Tonight, when putting the oldest son, Reggie, to bed- I found myself in tears.  I was having an emotional response to a struggle he'd been having with his attitude the last couple of weeks since returning back to school.  

He goes to a Montessori school and had been in the toddler room since he was two.  They teach him how to take care of himself with a grace and courtesy curriculum and move into academics slowly as he shows interest in it.  This year, he was promoted to Children’s House (age 3-6) and academically and schedule wise it’s harder.  

He. Doesn’t. know. Everything.
He is constantly challenged.
And- worse off-
He has no choice in the matter.

Even if that was -YOU-
Wouldn’t you catch a little attitude in the transition?

These children are transitioning over to the “busyness” of this world only because the adults run the world they were born into.
  
We don’t have time anymore to give our kids a free-range childhood.
It’s so sad because I think it hurts our boys the most.

I believe my boys were born to be what God designed them to be.  For those of you who don’t believe in God, it has nothing to do with their career.  It has everything to do with my sons being men that lead/help others before themselves.  I want my sons to trust Jesus enough to know that they are worthy of their calling, wife, kids, and dreams one day-  just.as. they. are.

I want my boys to explore their curiosities now while mommy and daddy can still coach them through the heart struggles behind it.
I want them to FREELY play often even it gets super annoying and loud because I want them to be proud of their own bodies and actions instead of just idolizing fictional characters on the screen.
I want to hear them out OFTEN. 
My worst fear sharing them with the real world is that everyone will be too busy telling them “what to do” that no one will want to hear what they “really” want to say.

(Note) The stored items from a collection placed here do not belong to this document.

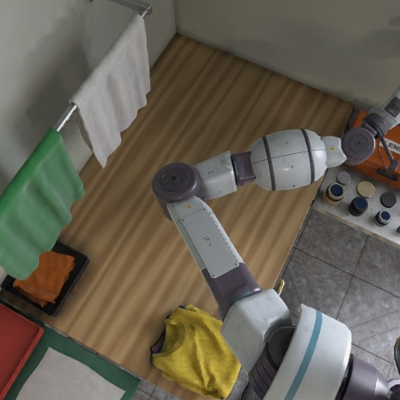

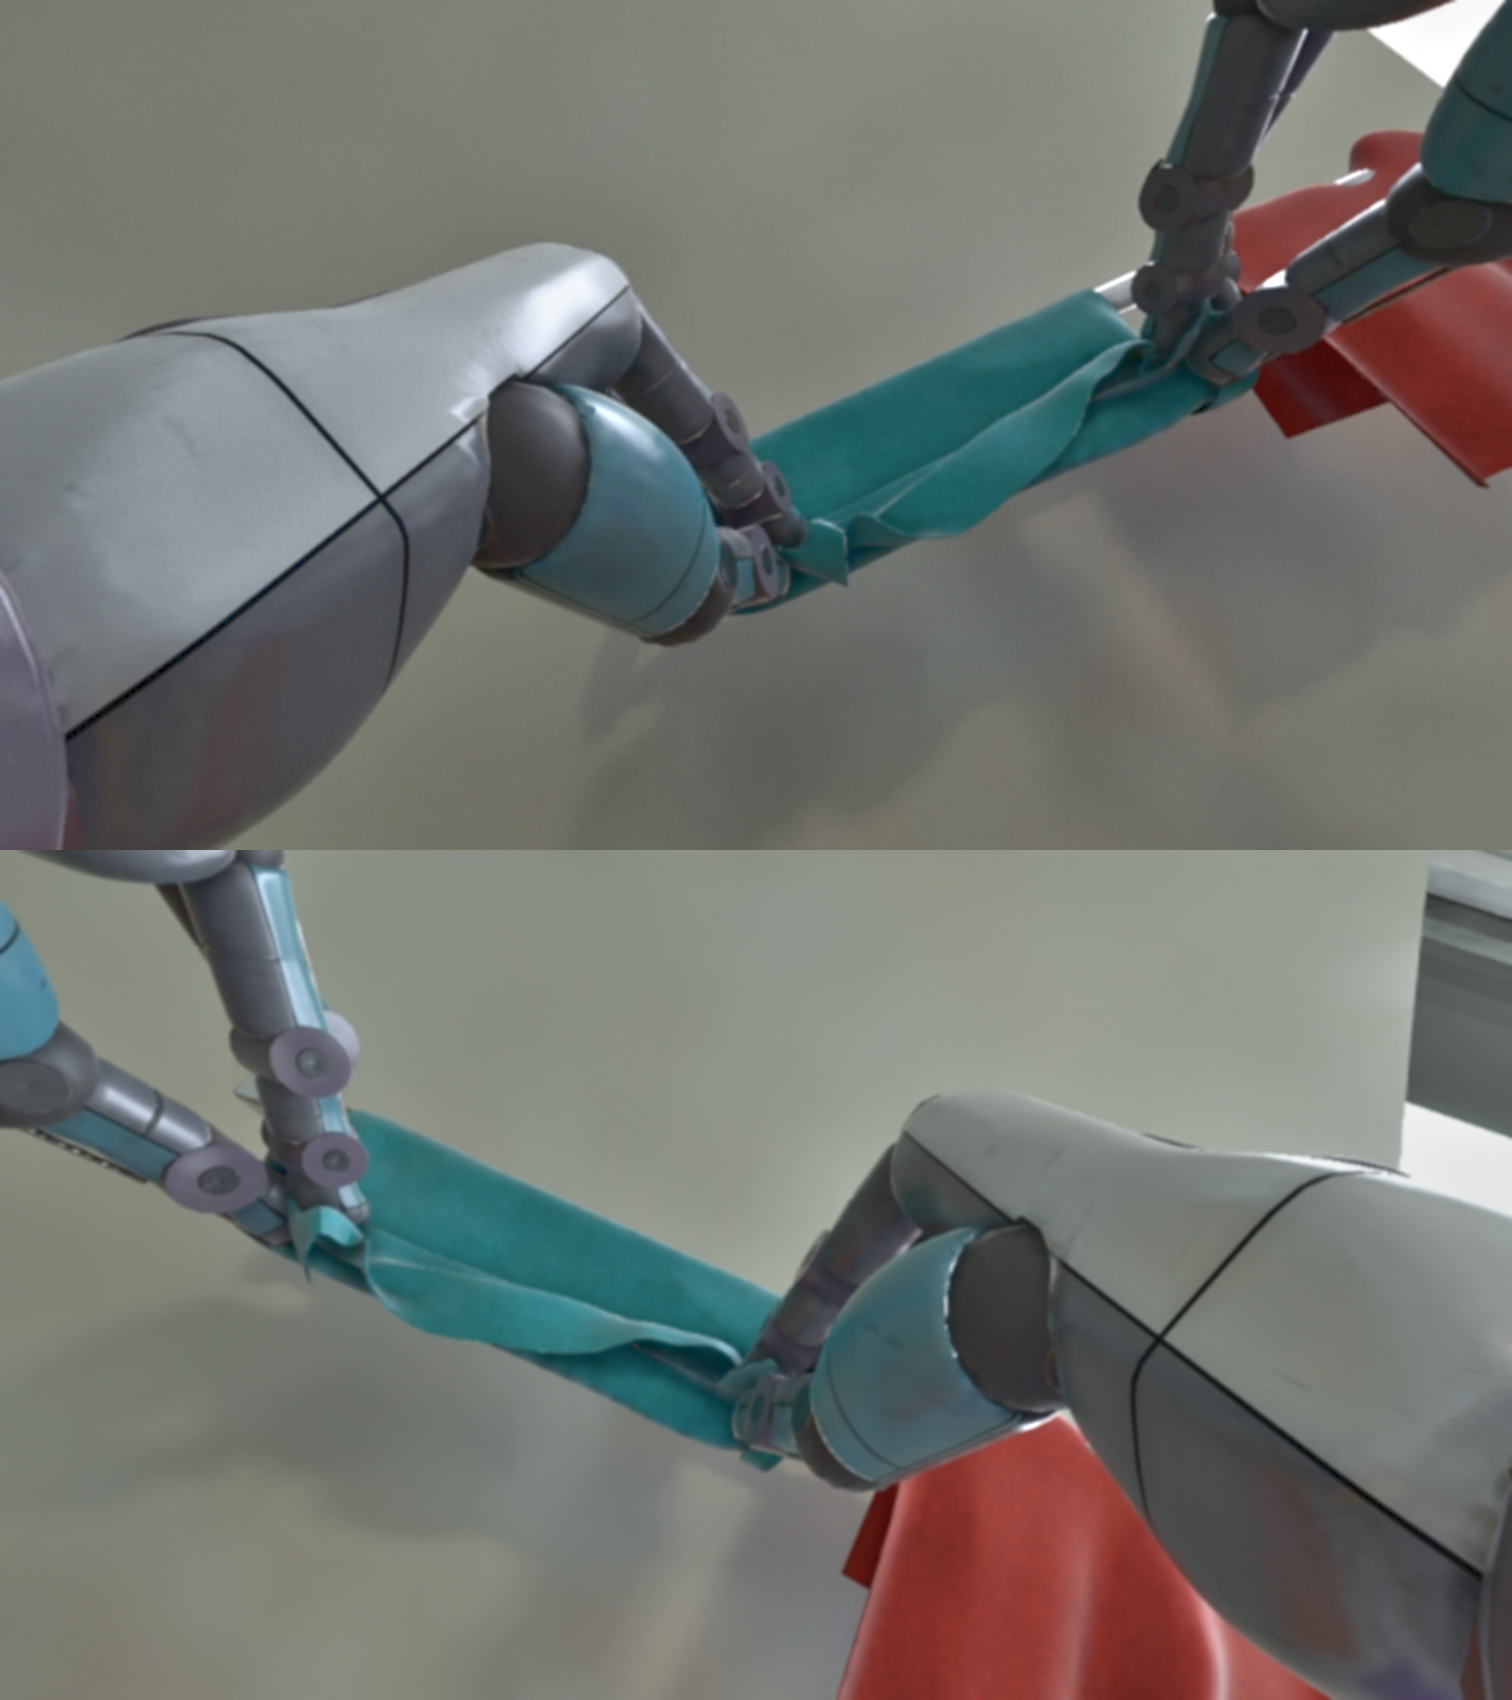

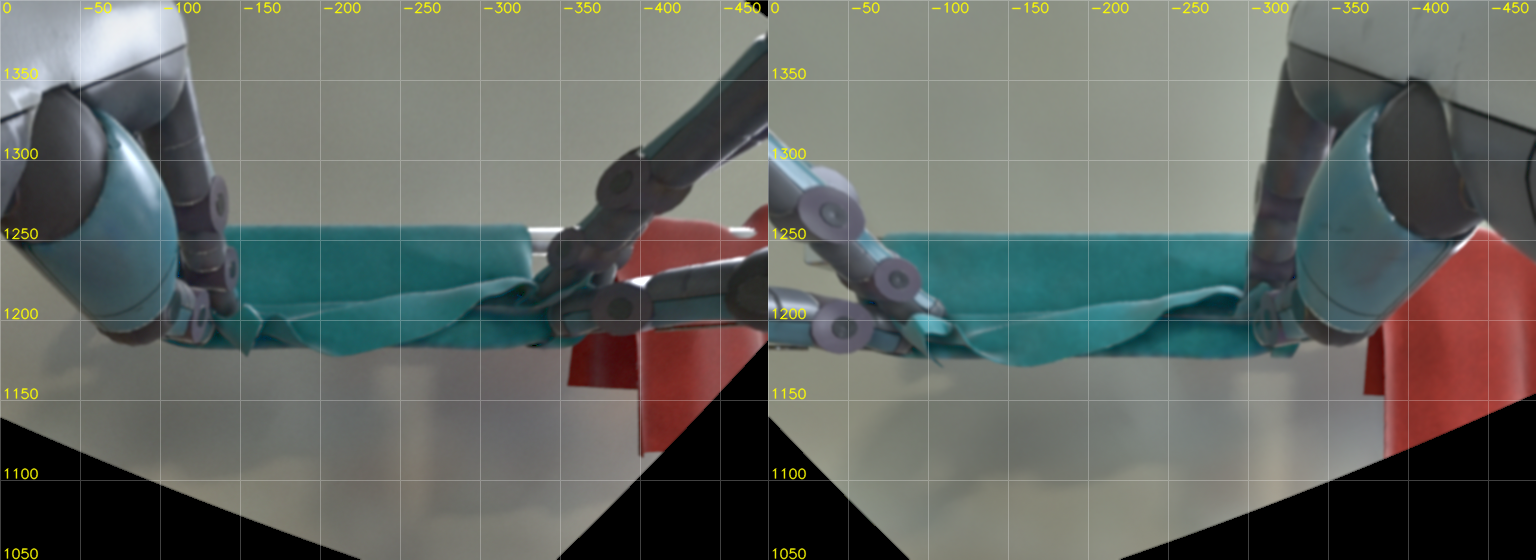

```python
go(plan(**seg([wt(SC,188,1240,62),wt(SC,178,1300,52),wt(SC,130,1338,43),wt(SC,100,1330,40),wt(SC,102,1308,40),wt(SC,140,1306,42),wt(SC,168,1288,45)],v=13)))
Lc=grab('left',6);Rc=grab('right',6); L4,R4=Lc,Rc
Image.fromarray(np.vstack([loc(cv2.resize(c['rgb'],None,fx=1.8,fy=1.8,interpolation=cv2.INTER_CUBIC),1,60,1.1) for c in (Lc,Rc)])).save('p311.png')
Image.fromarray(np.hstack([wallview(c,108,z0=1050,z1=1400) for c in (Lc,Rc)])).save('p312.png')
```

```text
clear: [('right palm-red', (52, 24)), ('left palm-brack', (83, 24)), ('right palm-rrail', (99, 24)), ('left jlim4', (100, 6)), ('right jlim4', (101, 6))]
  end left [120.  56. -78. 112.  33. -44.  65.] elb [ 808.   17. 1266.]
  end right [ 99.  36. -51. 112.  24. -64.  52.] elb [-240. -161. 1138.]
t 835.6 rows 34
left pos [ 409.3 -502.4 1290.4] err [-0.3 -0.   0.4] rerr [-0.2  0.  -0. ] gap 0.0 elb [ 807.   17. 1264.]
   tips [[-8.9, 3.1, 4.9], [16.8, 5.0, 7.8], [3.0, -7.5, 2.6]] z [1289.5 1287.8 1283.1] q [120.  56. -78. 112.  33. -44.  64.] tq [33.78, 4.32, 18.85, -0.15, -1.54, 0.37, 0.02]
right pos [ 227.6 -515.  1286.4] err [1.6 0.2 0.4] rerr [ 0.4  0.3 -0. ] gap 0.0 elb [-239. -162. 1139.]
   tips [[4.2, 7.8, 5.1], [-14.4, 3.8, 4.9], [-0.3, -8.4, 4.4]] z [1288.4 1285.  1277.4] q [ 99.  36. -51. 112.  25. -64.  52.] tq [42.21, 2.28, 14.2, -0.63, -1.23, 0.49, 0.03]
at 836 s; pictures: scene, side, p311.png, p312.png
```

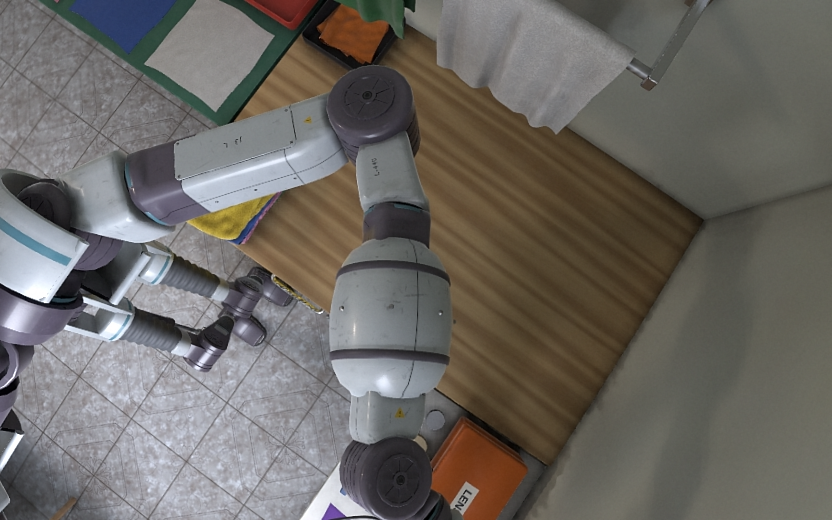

Raising my sons is like raising 3- Curious Georges.  They monkey around all the time- physically and even in how they joke/play.  They are all kind-hearted but rough at the same time.  If they drop something- it’s more of a slam.  If they hit you, it will hurt BAD.  If they want to say something rude, it will be Next-level disrespectful.  If they call for you- it’s not a whisper- it’s a SHOUT.
Those are my boys.

As a teacher, around this time, all routines, rules, and expectations are officially taught.   By now, I know who is going to need extra supports with behaviors.  In all ten years, all of these types of students with the exception of 1 in my classroom, were boys.  

I cried last night and had such a heavy heart all week for my boys- at school and at home.  
My heart goes out to ALL. OF. THEM.
I wonder if those boys got the appropriate care of their hearts when they were younger.  I don’t know if they feel completely known or valued.   For that, I am eternally sorry.

When I look at my personal kids, I am inspired to stay in the classroom to care for struggles that their little lives can’t fight on their own.  Teaching helps my think that I am growing hearts around them. 

I work hard because I want them to know that their hearts matter MOST.
I tell them that all the time and, if I can spread that message everywhere I go before them.
They will be treated as better people moving forward.

As a “boy”mom and teacher, just get to know your boys and care for their hearts FIRST.  
To me, it’s the most important thing you can do for our culture and society.